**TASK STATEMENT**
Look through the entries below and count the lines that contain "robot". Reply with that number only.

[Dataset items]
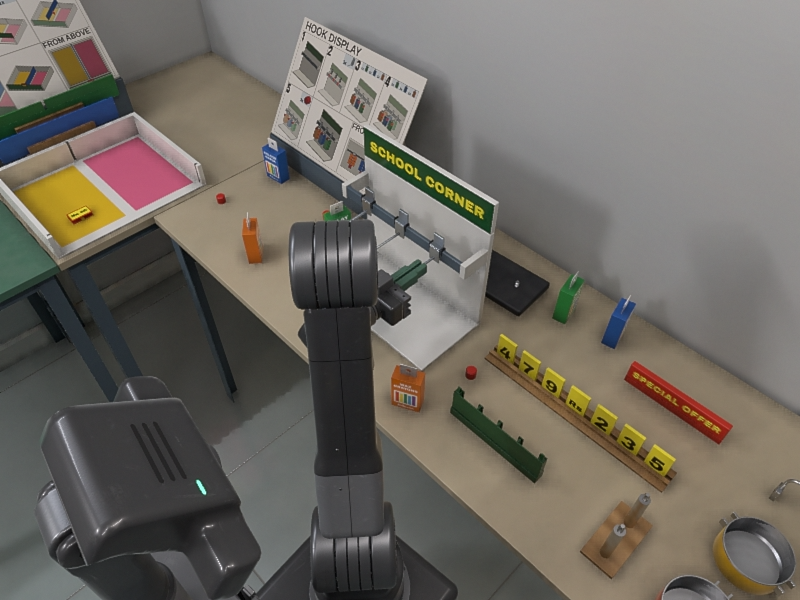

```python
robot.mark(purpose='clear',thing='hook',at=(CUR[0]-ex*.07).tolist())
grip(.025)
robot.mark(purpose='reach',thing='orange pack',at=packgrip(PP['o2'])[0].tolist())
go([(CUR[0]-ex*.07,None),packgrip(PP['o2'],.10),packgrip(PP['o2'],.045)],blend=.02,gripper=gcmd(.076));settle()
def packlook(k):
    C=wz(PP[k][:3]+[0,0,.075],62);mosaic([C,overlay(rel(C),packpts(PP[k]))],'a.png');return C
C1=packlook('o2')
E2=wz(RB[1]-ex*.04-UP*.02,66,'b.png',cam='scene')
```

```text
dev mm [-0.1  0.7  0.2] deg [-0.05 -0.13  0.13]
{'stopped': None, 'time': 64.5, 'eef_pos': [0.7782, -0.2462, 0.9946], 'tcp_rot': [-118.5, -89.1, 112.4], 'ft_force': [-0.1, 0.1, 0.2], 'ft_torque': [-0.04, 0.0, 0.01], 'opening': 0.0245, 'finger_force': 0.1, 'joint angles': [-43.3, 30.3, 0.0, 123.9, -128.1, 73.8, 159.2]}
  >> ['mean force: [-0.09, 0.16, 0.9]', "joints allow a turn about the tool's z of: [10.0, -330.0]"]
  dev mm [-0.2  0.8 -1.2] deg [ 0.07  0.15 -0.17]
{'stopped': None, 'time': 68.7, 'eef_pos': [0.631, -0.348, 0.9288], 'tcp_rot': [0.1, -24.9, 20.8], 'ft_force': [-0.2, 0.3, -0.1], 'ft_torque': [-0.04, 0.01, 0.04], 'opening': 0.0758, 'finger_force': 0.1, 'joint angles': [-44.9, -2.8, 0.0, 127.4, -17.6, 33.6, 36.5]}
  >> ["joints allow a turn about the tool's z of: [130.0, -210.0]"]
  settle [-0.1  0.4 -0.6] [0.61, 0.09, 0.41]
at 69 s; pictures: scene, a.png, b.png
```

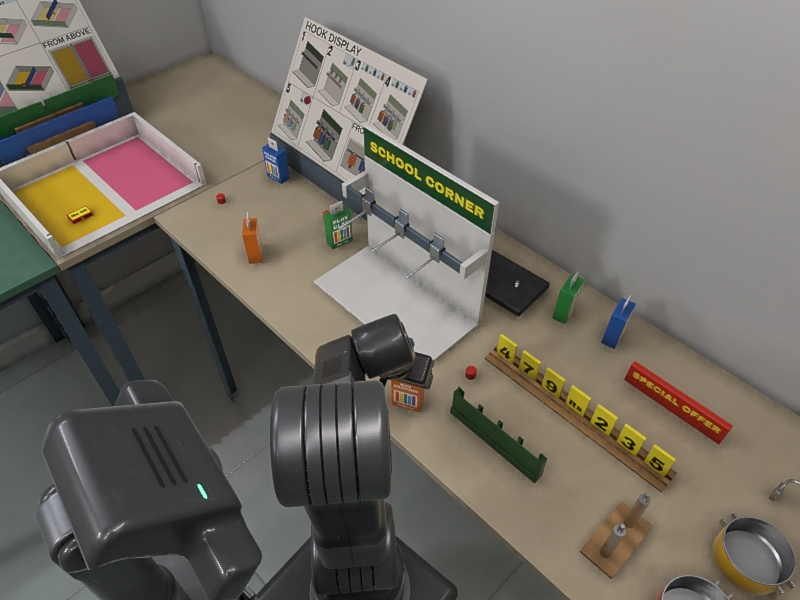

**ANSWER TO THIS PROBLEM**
2